Los Banos planners OK complex for seniors

By Corey Pride / Cpride@losbanosenterprise.comMay 23, 2013 

An affordable housing project for senior citizens was recommended to the City Council on Wednesday despite the trepidations of some planning commissioners who criticized the project as too costly and having the potential to attract outsiders.

The Planning Commission recommended approval of Overland Courts by a 4-1 vote. The project is a 70-unit apartment complex for those 55 and older proposed on 4.77 acres in the northwest corner of Overland Avenue and Rockport Drive.

Tenants will have an earnings cap to be accepted. They can earn 35 percent to 65 percent of $43,945, the median annual income in Merced County.

Westlake Village-based Willow Partners LLC wants to use $2.5 million federal Home Investment Program dollars for the project. Another $7 million is expected through tax credits, and a loan of $1.5 million would make up the rest. The city would not be responsible for providing money. Los Banos staff would act as administrators of the loan and make quarterly and annual reports on the financial status of the project.

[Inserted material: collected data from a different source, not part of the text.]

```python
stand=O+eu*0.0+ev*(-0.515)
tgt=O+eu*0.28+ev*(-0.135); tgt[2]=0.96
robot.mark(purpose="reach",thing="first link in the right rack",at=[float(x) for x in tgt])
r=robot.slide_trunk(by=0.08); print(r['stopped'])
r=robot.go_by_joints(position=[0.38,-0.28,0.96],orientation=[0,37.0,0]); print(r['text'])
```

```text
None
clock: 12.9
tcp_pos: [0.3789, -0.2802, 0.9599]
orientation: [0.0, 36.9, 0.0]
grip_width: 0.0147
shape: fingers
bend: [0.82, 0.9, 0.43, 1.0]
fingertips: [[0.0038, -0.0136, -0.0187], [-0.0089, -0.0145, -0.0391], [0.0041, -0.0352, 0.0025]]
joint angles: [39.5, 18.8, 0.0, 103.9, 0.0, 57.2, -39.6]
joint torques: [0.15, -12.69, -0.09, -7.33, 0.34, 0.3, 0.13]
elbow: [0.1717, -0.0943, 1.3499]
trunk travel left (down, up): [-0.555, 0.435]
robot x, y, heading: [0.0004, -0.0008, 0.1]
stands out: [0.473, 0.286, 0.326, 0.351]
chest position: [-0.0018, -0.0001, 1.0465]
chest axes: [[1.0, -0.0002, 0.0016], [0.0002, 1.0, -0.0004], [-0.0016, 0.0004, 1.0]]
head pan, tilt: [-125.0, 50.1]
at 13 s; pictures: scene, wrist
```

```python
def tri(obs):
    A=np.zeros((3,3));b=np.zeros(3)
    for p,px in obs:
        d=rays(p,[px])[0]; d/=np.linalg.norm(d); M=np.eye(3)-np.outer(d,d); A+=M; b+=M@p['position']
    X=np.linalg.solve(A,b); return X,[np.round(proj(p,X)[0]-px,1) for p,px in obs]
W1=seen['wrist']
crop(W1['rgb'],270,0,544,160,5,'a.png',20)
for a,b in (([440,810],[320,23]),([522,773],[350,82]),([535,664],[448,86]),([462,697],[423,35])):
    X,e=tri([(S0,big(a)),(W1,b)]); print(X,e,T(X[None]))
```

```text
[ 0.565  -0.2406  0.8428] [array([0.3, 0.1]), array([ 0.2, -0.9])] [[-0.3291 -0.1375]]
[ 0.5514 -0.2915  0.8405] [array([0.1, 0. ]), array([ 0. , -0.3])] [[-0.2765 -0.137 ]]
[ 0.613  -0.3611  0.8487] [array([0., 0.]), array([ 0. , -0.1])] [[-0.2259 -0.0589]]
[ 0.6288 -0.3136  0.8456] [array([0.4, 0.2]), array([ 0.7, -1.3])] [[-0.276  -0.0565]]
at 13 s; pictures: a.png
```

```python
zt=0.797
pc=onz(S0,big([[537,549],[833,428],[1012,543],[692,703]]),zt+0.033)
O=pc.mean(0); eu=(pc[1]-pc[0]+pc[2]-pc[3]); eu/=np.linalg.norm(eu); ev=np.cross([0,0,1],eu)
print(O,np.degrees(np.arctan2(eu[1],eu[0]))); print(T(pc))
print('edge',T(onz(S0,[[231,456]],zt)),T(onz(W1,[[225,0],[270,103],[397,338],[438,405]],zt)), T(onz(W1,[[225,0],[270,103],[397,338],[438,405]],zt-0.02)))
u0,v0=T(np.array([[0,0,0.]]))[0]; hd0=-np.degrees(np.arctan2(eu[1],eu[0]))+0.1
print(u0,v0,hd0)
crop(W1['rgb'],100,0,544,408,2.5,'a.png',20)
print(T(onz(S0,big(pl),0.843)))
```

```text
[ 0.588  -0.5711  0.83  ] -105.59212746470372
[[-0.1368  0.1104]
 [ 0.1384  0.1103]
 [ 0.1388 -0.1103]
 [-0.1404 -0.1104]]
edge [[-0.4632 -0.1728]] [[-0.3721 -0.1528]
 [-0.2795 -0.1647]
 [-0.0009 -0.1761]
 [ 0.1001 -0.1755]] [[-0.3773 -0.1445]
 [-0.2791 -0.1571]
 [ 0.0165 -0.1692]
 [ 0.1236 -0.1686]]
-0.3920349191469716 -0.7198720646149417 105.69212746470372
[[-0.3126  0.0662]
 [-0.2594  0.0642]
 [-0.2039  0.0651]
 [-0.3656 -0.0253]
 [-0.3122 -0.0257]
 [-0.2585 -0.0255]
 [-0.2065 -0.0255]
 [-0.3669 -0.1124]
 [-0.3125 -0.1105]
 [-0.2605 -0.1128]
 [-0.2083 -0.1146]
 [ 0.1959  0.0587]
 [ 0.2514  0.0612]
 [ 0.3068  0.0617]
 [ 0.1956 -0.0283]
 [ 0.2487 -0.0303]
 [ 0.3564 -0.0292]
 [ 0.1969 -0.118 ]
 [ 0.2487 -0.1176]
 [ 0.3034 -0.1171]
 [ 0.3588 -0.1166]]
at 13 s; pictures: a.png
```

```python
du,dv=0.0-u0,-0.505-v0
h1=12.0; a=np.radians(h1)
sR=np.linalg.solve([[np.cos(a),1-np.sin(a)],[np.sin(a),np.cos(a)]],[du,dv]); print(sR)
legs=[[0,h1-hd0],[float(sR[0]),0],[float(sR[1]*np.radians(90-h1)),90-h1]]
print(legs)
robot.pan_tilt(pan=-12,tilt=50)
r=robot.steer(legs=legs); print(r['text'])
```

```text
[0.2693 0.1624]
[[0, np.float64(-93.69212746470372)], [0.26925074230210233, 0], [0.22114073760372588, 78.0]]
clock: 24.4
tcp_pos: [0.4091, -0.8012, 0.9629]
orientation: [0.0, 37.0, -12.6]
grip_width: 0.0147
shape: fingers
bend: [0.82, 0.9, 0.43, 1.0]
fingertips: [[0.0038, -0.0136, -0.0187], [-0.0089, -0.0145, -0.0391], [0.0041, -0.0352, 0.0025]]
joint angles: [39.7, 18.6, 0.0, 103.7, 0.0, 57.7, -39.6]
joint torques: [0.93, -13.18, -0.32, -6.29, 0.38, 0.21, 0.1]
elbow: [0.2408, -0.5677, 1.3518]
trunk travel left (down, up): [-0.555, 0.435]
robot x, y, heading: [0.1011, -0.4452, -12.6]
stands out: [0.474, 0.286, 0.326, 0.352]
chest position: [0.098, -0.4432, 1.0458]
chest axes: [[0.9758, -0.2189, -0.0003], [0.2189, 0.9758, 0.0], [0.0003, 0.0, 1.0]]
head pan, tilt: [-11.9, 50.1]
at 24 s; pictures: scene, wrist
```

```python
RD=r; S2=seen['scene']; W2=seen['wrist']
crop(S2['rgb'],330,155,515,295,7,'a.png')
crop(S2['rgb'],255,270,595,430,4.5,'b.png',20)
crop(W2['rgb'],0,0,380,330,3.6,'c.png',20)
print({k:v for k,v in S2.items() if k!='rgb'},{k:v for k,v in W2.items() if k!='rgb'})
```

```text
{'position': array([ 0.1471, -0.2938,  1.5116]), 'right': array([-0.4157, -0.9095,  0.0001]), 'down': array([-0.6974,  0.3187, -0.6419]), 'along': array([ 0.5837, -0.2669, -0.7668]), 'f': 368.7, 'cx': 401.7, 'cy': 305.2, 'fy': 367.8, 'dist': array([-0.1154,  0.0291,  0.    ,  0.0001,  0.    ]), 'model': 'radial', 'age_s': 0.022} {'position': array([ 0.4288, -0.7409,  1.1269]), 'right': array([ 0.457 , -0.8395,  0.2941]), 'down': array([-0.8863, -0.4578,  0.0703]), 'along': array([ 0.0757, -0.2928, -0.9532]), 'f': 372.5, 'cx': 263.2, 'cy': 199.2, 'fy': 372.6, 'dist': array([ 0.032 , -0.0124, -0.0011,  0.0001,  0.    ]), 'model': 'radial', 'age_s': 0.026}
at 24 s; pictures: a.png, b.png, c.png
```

"I do have a problem with the financials," said Commissioner Arkady Faktorovich. "I'm concerned about this loan deal. Even though the city is not going to be involved, we have a perpetual debt situation. This project is going to be in the red for the duration of its existence."

Commissioner Tom Mello said he's concerned about the zone change for the project. The land is zoned highway commercial, and a zoning change to medium density residential is required for the project. Mello said the area may be best suited for businesses.

Mello also voiced a concern that the complex will attract applicants from outside of Los Banos. Robert Davidson, the project's architect, said he doesn't believe that will happen.

"Very few people have the means to drop into town. Everything we do is for locals," Davidson said.

Mello said he has a philosophical objection to the way the project will be financed and overseen.

"I've never been thrilled about government projects. I just have trouble dealing with government projects ... you seem to lose any kind of control over it, who can be in it," Mello said.

He said he likes the design of the project and is willing to put his opposition aside since it benefits senior citizens.

Faktorovich disagreed.

"I cannot support this kind of stuff," he said. "We have apartments for sale that can be rehabbed with the same program for a fraction of the cost I'm seeing here. We have buildings that stay vacant, we have 18 percent unemployment. We are up to the yin-yang in debt, and we are about to go for a project that will put us more in debt."

Faktorovich was the lone vote against the project. The City Council will likely decide next month if the senior complex gets approved.